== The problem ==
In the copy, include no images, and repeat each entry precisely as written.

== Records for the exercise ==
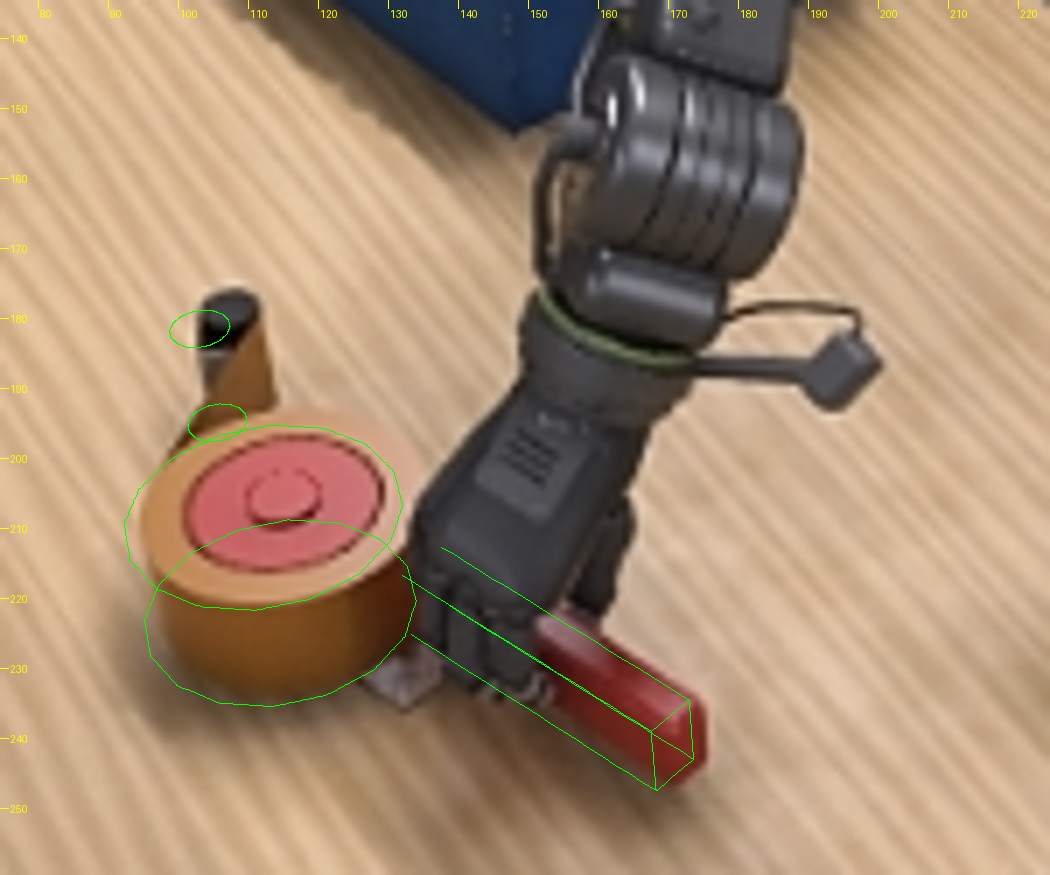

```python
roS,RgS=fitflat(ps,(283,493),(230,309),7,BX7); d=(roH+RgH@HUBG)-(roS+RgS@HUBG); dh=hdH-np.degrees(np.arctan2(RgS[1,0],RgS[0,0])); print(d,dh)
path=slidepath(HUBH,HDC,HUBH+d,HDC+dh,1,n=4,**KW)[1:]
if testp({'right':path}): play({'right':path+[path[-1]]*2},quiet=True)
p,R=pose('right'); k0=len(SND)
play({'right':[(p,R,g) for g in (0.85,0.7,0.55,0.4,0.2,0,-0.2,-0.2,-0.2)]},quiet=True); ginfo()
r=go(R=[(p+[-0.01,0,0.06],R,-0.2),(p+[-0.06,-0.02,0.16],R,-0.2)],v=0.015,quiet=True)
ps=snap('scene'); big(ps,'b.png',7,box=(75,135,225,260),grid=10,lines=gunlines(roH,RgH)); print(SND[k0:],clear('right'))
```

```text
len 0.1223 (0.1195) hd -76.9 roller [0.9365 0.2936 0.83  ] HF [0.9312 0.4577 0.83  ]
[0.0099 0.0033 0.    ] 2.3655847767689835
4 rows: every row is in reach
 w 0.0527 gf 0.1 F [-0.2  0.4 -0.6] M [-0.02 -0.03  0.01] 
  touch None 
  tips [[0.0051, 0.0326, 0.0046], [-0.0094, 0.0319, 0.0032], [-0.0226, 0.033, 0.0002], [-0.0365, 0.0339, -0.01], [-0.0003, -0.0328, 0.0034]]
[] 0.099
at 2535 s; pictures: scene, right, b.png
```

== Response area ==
```python
roS,RgS=fitflat(ps,(283,493),(230,309),7,BX7); d=(roH+RgH@HUBG)-(roS+RgS@HUBG); dh=hdH-np.degrees(np.arctan2(RgS[1,0],RgS[0,0])); print(d,dh)
path=slidepath(HUBH,HDC,HUBH+d,HDC+dh,1,n=4,**KW)[1:]
if testp({'right':path}): play({'right':path+[path[-1]]*2},quiet=True)
p,R=pose('right'); k0=len(SND)
play({'right':[(p,R,g) for g in (0.85,0.7,0.55,0.4,0.2,0,-0.2,-0.2,-0.2)]},quiet=True); ginfo()
r=go(R=[(p+[-0.01,0,0.06],R,-0.2),(p+[-0.06,-0.02,0.16],R,-0.2)],v=0.015,quiet=True)
ps=snap('scene'); big(ps,'b.png',7,box=(75,135,225,260),grid=10,lines=gunlines(roH,RgH)); print(SND[k0:],clear('right'))
```

```text
len 0.1223 (0.1195) hd -76.9 roller [0.9365 0.2936 0.83  ] HF [0.9312 0.4577 0.83  ]
[0.0099 0.0033 0.    ] 2.3655847767689835
4 rows: every row is in reach
 w 0.0527 gf 0.1 F [-0.2  0.4 -0.6] M [-0.02 -0.03  0.01] 
  touch None 
  tips [[0.0051, 0.0326, 0.0046], [-0.0094, 0.0319, 0.0032], [-0.0226, 0.033, 0.0002], [-0.0365, 0.0339, -0.01], [-0.0003, -0.0328, 0.0034]]
[] 0.099
at 2535 s; pictures: scene, right, b.png
```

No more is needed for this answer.